Thursday, February 7, 2013

Another One by Liese: Nutty Weather


The nutty weather this past two weeks has me reflecting on how precarious our relationship to nature is. In some ways the history of agriculture is the history of manipulating, working around, and bending nature to human needs. We depend so totally on the rhythms and cycles of our environment, and yet often we feel at odds with it, struggling to produce lettuce in January or salmon with eel DNA simply because we’ve judged what nature gives us unsatisfactory to our plans.

I took the first two pictures last January 25th and 26th. We literally crouched inside the low tunnels, under the plastic, to protect ourselves and the plants from wind and sleet. The next morning we still went to market despite the icy roads, and it turned out that the vendors who came were also Yankee ex-patriots. We christened it “White Saturday.”
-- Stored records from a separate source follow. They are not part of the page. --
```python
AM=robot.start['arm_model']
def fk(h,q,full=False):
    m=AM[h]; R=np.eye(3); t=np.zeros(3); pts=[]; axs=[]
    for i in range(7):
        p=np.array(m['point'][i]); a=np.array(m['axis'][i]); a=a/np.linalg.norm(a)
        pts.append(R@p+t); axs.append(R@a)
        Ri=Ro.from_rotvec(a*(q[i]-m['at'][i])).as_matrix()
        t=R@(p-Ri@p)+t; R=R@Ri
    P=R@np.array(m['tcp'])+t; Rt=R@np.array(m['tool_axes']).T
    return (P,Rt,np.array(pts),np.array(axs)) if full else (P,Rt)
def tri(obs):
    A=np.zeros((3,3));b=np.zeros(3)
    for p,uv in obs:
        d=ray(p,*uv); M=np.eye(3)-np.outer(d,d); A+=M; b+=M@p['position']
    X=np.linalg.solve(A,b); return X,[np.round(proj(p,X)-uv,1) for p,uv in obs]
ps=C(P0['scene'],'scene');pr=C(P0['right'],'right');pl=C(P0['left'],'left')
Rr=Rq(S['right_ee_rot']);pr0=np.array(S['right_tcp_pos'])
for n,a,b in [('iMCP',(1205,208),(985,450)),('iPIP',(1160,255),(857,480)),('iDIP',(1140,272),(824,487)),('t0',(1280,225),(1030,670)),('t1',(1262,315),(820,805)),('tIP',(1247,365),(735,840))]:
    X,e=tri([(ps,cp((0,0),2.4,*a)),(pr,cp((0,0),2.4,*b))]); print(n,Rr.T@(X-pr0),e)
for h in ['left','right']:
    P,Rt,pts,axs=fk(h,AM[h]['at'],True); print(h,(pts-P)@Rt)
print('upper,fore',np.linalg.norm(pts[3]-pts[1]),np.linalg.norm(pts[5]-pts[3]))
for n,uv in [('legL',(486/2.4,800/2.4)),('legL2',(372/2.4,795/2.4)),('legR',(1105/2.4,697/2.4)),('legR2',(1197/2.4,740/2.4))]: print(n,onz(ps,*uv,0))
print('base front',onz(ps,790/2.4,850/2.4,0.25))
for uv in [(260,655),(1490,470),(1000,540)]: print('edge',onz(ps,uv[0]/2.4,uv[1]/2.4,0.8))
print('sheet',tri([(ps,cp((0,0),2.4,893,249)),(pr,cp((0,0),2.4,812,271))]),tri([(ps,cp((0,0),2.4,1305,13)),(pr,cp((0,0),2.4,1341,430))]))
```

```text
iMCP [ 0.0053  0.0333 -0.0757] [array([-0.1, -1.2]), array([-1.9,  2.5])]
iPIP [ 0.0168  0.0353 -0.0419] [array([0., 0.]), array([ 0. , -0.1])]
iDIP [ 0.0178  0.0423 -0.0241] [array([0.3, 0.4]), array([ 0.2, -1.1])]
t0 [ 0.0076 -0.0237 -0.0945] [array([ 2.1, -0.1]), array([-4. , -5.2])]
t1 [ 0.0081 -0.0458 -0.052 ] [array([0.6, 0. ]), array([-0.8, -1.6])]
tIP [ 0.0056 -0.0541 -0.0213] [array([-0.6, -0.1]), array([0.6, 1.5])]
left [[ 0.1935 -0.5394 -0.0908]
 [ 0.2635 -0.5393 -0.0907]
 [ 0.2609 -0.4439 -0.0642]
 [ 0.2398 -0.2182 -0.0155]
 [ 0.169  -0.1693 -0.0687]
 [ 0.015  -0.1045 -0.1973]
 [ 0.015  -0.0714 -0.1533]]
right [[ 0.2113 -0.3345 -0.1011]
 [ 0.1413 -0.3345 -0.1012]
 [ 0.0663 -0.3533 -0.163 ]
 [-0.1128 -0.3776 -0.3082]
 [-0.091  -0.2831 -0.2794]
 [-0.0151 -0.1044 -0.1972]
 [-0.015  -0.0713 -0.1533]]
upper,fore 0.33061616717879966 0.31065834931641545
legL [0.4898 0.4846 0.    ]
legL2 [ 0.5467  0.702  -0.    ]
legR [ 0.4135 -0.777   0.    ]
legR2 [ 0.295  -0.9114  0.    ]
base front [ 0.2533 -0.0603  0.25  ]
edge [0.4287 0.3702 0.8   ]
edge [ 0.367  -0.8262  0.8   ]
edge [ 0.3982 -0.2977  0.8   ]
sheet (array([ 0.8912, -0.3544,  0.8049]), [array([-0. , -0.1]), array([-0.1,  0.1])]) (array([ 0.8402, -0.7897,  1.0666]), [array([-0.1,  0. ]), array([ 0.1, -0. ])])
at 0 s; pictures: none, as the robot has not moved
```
By the end of that day, the sun came out and melted the ice. On Tuesday January 29th, just three days later, the temperature was in the 70s and I worked on my mid-calf boot tan as I cultivated strawberries. A cold front followed and brought steady winds around 20mph and gusts of over 40mph. At Wednesday around 4pm, both of our high tunnels had been blown over.


In many ways, I think this variability is more challenging than a consistent extreme. It certainly keeps us busy—on top of the usual farm chores like harvest, we had to figure out a way to protect the plants exposed by the torn-out wind tunnels because it froze, again, that Friday night.

Despite another cold market morning, we again saw many familiar faces. There’s our consistent bright spot—good food, great friends.